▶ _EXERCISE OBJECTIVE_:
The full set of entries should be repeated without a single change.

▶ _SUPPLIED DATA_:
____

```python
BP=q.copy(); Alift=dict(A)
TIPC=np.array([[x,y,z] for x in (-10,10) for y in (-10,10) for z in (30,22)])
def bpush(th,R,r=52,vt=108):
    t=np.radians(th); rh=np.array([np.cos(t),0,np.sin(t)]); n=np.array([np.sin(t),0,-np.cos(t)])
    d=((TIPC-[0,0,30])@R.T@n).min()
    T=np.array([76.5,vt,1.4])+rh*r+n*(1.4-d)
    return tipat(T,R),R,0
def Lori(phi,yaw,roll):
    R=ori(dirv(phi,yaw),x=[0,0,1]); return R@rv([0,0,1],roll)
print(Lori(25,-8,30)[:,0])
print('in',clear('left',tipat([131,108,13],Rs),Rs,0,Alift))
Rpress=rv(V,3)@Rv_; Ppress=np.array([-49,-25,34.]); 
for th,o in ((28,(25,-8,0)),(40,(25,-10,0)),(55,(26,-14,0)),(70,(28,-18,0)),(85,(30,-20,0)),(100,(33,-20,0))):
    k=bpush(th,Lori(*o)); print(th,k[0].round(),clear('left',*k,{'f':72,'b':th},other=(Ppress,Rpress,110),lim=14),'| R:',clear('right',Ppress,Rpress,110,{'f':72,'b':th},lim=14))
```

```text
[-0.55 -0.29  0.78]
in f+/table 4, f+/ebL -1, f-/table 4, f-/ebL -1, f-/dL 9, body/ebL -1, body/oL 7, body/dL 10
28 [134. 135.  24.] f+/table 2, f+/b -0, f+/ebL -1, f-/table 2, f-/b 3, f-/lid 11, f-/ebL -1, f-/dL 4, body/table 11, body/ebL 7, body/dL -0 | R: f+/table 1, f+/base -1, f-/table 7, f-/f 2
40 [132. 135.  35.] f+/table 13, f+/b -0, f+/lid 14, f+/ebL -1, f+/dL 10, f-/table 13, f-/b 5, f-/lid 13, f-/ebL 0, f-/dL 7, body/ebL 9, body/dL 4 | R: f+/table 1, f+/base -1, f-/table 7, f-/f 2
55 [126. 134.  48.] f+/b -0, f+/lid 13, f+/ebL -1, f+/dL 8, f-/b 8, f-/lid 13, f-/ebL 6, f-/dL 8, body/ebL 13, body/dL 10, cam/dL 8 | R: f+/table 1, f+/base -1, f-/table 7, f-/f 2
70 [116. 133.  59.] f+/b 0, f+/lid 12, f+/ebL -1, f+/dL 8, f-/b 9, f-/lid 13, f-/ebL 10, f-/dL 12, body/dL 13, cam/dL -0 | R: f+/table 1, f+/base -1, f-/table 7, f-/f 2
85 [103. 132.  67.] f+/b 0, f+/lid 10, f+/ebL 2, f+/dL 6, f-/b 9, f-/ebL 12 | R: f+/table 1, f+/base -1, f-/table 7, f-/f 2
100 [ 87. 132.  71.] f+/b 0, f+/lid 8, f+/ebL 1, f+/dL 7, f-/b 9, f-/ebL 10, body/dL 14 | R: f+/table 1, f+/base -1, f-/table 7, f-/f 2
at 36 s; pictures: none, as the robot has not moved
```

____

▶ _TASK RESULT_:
```python
BP=q.copy(); Alift=dict(A)
TIPC=np.array([[x,y,z] for x in (-10,10) for y in (-10,10) for z in (30,22)])
def bpush(th,R,r=52,vt=108):
    t=np.radians(th); rh=np.array([np.cos(t),0,np.sin(t)]); n=np.array([np.sin(t),0,-np.cos(t)])
    d=((TIPC-[0,0,30])@R.T@n).min()
    T=np.array([76.5,vt,1.4])+rh*r+n*(1.4-d)
    return tipat(T,R),R,0
def Lori(phi,yaw,roll):
    R=ori(dirv(phi,yaw),x=[0,0,1]); return R@rv([0,0,1],roll)
print(Lori(25,-8,30)[:,0])
print('in',clear('left',tipat([131,108,13],Rs),Rs,0,Alift))
Rpress=rv(V,3)@Rv_; Ppress=np.array([-49,-25,34.]); 
for th,o in ((28,(25,-8,0)),(40,(25,-10,0)),(55,(26,-14,0)),(70,(28,-18,0)),(85,(30,-20,0)),(100,(33,-20,0))):
    k=bpush(th,Lori(*o)); print(th,k[0].round(),clear('left',*k,{'f':72,'b':th},other=(Ppress,Rpress,110),lim=14),'| R:',clear('right',Ppress,Rpress,110,{'f':72,'b':th},lim=14))
```

```text
[-0.55 -0.29  0.78]
in f+/table 4, f+/ebL -1, f-/table 4, f-/ebL -1, f-/dL 9, body/ebL -1, body/oL 7, body/dL 10
28 [134. 135.  24.] f+/table 2, f+/b -0, f+/ebL -1, f-/table 2, f-/b 3, f-/lid 11, f-/ebL -1, f-/dL 4, body/table 11, body/ebL 7, body/dL -0 | R: f+/table 1, f+/base -1, f-/table 7, f-/f 2
40 [132. 135.  35.] f+/table 13, f+/b -0, f+/lid 14, f+/ebL -1, f+/dL 10, f-/table 13, f-/b 5, f-/lid 13, f-/ebL 0, f-/dL 7, body/ebL 9, body/dL 4 | R: f+/table 1, f+/base -1, f-/table 7, f-/f 2
55 [126. 134.  48.] f+/b -0, f+/lid 13, f+/ebL -1, f+/dL 8, f-/b 8, f-/lid 13, f-/ebL 6, f-/dL 8, body/ebL 13, body/dL 10, cam/dL 8 | R: f+/table 1, f+/base -1, f-/table 7, f-/f 2
70 [116. 133.  59.] f+/b 0, f+/lid 12, f+/ebL -1, f+/dL 8, f-/b 9, f-/lid 13, f-/ebL 10, f-/dL 12, body/dL 13, cam/dL -0 | R: f+/table 1, f+/base -1, f-/table 7, f-/f 2
85 [103. 132.  67.] f+/b 0, f+/lid 10, f+/ebL 2, f+/dL 6, f-/b 9, f-/ebL 12 | R: f+/table 1, f+/base -1, f-/table 7, f-/f 2
100 [ 87. 132.  71.] f+/b 0, f+/lid 8, f+/ebL 1, f+/dL 7, f-/b 9, f-/ebL 10, body/dL 14 | R: f+/table 1, f+/base -1, f-/table 7, f-/f 2
at 36 s; pictures: none, as the robot has not moved
```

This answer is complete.